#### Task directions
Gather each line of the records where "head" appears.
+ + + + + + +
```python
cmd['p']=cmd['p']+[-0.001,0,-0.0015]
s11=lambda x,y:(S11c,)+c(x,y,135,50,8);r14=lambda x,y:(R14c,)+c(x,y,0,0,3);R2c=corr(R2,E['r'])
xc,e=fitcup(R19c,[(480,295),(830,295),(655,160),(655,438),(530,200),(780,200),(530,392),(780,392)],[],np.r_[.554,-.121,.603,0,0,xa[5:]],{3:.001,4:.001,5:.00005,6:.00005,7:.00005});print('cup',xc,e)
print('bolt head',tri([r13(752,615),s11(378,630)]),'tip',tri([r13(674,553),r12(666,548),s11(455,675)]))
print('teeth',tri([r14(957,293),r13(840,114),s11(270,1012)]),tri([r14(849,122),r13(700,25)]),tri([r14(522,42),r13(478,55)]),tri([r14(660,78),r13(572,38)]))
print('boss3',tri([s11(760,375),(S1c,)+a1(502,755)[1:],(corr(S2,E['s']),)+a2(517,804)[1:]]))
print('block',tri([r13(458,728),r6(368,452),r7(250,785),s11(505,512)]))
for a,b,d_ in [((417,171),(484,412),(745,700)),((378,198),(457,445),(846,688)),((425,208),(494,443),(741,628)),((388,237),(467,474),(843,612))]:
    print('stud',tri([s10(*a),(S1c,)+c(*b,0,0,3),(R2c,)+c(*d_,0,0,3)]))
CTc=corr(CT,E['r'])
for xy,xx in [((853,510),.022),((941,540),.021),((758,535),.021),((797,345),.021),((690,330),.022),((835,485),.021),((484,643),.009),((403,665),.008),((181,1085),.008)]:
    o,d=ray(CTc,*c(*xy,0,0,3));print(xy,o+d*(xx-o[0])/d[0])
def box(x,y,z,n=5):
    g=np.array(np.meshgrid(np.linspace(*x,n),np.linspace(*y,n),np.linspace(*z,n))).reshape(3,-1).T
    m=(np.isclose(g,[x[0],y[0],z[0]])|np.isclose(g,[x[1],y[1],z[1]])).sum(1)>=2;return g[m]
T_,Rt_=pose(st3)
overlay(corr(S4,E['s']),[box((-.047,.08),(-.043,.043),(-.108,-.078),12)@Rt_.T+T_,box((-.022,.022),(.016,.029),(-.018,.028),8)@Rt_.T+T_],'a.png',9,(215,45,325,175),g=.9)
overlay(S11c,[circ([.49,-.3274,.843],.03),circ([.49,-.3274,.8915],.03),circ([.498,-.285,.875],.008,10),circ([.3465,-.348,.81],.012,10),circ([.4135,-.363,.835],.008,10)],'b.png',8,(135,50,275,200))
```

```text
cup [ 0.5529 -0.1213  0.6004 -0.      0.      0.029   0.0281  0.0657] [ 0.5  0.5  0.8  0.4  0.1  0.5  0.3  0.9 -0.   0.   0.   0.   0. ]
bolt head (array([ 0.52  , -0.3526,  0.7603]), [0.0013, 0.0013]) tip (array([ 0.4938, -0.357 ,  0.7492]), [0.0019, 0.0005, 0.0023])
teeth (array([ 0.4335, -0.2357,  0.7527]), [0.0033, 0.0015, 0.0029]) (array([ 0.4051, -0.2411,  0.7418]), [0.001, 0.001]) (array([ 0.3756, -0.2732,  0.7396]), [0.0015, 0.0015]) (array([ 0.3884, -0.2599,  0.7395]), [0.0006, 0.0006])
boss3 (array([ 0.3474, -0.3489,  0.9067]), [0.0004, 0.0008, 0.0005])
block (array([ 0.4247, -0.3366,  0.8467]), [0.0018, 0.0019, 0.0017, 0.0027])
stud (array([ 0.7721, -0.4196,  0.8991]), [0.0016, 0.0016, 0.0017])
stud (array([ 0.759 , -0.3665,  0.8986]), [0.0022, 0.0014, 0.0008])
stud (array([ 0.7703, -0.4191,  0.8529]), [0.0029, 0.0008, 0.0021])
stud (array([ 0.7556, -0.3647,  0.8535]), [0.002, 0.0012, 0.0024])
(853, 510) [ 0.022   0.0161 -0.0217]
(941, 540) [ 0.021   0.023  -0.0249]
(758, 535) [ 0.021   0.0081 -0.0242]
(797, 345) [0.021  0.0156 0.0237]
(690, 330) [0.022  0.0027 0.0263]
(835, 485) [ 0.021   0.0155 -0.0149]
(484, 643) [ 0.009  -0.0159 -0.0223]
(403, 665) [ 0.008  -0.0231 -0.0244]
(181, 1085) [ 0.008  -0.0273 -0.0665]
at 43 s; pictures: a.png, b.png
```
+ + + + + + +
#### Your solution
print('bolt head',tri([r13(752,615),s11(378,630)]),'tip',tri([r13(674,553),r12(666,548),s11(455,675)]))
bolt head (array([ 0.52  , -0.3526,  0.7603]), [0.0013, 0.0013]) tip (array([ 0.4938, -0.357 ,  0.7492]), [0.0019, 0.0005, 0.0023])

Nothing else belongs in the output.